Pages

Thursday, July 15, 2010

Art Imitating Life: The Post-Grad Ennui

Now that I am officially a college graduate and have joined the legions of unemployed Americans (hello comrades!), I thought I would make a list of characters from films, books and TV that have all experienced what I am lovingly calling "post-grad ennui." What is P-GE? It's the feeling after leaving college where the world is your oyster, but you can't shuck it for the life of you. I think that all of these characters understand. Class, shall we begin?


1. Ben Braddock- The Graduate

First and foremost we have Ben from The Graduate. I know it's an obvious choice, this being a post-grad list and all, but Ben practically invented P-GE. Even though this film was made over 40 years ago, it still rings true today. Well maybe not all of Ben's story (ahem, scene above), but the very beginning of the movie is eerily familiar to everyone who has completed his or her higher education. Surrounded by people asking him what he's going to do now, Ben is so obviously uncomfortable that the audience begins to cringe too. Who from the class of 2010 hasn't felt like this?


2. Harold Chasen: Harold and Maude

OK, I know that Harold is only 19, but what he experiences in this gem of a film is equivalent to graduating from school (he just graduates from the school of life). Harold is morbid, to say the least.

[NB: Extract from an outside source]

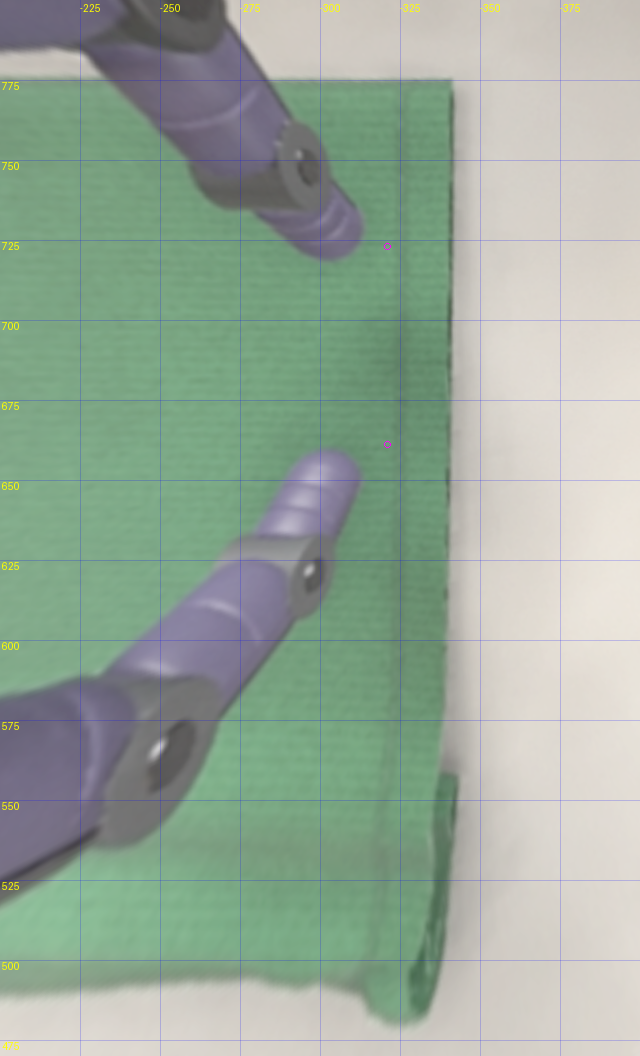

He constructs several fake suicides, drives a hearse and attends funerals...for fun. He's twisted, but all of that changes once he meets the vivacious Maude. Maude is almost 80, and she has lived enough to fill 10 lives. She steals cars, dances in fields and shows Harold how much fun being alive can be. Thanks to Maude, Harold's ennui dissipates, and he goes on with life, dancing and playing the banjo to Cat Stevens ("If you want to sing out, sing out!").

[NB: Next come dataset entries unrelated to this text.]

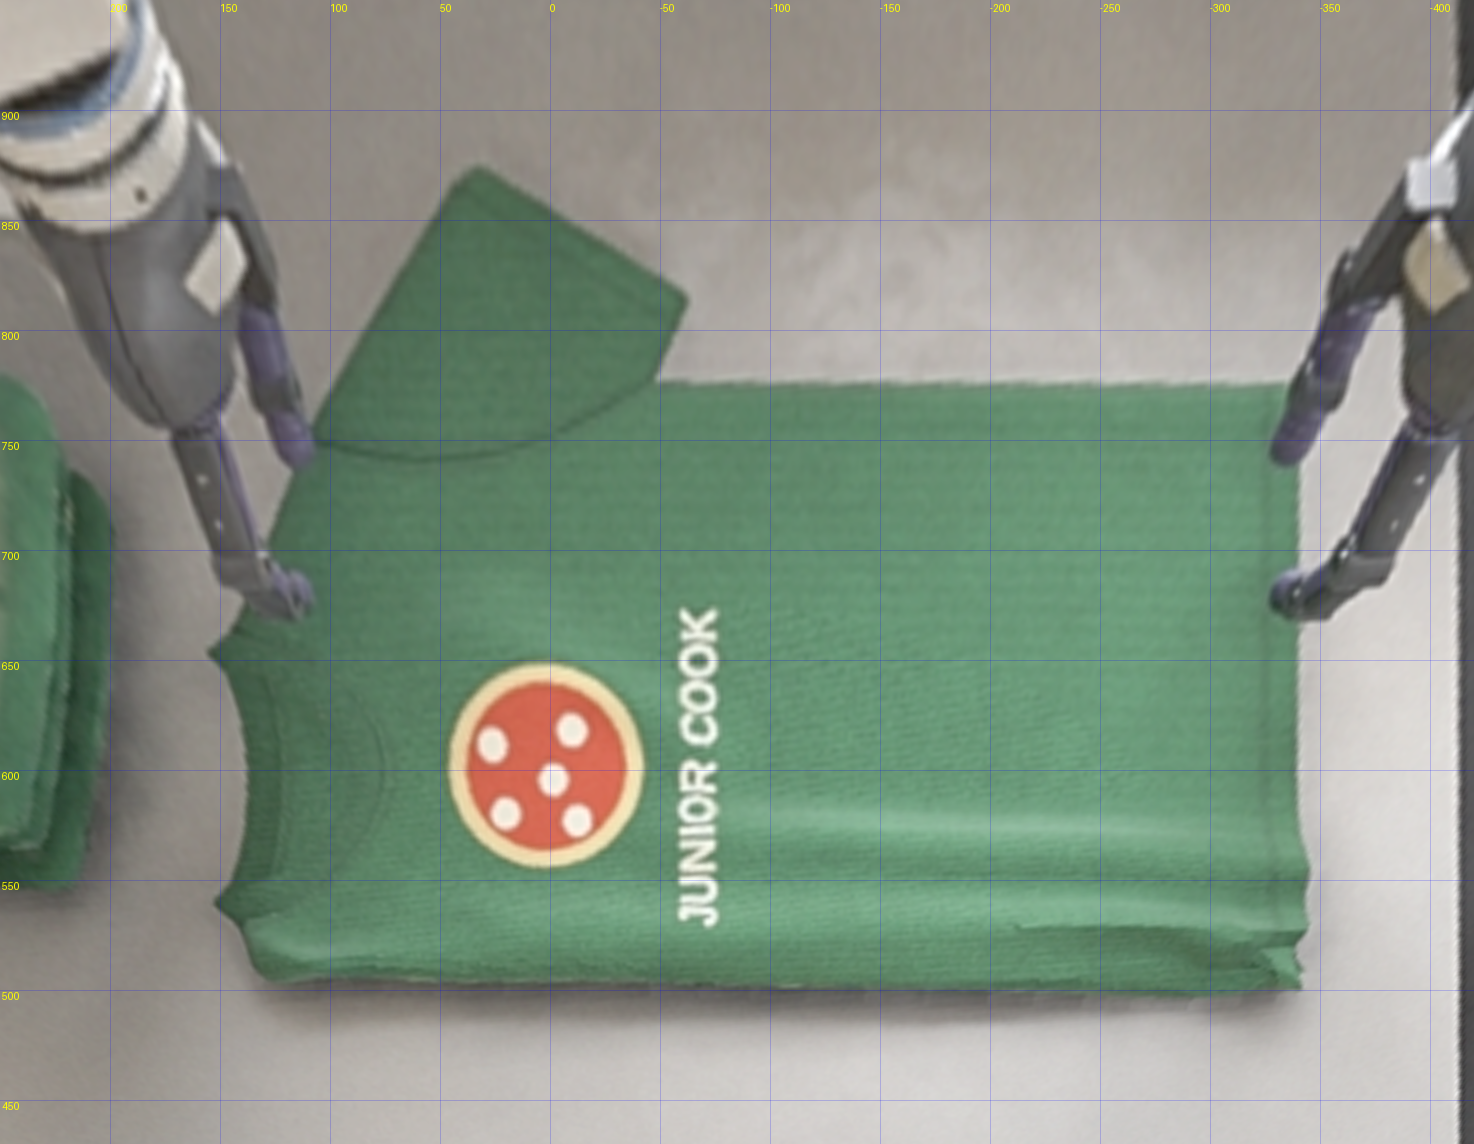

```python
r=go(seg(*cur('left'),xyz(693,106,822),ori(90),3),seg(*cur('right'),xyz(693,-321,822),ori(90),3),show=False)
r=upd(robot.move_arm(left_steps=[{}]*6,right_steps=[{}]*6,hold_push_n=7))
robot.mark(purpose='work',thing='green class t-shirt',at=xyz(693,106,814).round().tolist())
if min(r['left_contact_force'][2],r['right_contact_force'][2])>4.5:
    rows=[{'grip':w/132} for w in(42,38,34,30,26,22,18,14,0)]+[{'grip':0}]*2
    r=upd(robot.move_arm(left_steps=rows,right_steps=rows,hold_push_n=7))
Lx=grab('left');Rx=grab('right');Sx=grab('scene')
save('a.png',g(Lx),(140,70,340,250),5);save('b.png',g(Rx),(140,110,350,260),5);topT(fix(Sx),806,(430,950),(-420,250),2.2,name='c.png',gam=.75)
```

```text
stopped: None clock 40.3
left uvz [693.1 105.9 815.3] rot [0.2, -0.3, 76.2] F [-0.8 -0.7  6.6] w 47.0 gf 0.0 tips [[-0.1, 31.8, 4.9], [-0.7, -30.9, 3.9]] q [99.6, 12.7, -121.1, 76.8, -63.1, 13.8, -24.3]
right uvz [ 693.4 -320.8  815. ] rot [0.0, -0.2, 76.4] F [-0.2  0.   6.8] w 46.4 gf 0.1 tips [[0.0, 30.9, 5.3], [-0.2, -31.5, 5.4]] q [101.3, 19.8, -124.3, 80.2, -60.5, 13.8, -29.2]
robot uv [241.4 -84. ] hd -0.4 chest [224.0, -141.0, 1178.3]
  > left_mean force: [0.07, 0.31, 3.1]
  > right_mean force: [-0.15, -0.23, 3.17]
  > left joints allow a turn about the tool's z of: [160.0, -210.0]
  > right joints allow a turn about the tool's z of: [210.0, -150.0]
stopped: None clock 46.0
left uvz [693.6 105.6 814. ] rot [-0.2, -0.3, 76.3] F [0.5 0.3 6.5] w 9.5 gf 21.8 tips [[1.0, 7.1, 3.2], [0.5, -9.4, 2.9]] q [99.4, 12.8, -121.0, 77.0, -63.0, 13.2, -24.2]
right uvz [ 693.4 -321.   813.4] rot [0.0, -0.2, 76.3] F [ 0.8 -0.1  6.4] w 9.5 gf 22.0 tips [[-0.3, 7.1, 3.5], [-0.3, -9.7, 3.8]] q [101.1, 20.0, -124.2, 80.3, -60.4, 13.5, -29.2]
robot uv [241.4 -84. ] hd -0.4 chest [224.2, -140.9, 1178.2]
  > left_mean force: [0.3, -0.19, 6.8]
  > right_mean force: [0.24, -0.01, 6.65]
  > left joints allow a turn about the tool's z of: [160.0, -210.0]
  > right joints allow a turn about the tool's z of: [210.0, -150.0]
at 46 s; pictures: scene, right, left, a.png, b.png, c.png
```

3. Rory Gilmore- Gilmore Girls

As a devotee of this beloved TV show, I can't help but think of the younger Ms. Gilmore when wondering about life after college (and no, I'm not going to mention that trite disappointment Post-Grad Survival Guide...it was a solid effort by Alexis Bledel, but I think Rory's experience can resonate with more people.). Rory was a super star at Yale; she edited The Yale Daily News and got great grades. She had job offers at small papers, but she decided to go for the top and apply for a fellowship with the holy grail of newspapers, The New York Times. Imagine the audience's shock when Rory, perfect, over-achieving Rory, didn't get the fellowship. Granted this was during the show's final season when the creators of Gilmore Girls got into a tiff with the network and left the series and the plot in the lurch, and many die-hard GG fans chose to think that this season doesn't exist. I, however, liked some parts of the storyline, and I think that Rory's career heartbreak was poignant and realistic. She shook out in the end, getting to ride around on Barack Obama's campaign bus (this was back in 2007) and write about him. Her P-GE was short-lived but keenly felt.


What I love most about these characters is the fact that, in the end, things worked out, in their own way. Ben, Harold and Rory's stories all end differently, but they do leave room for the future because, once you've graduated, the future is all you've got.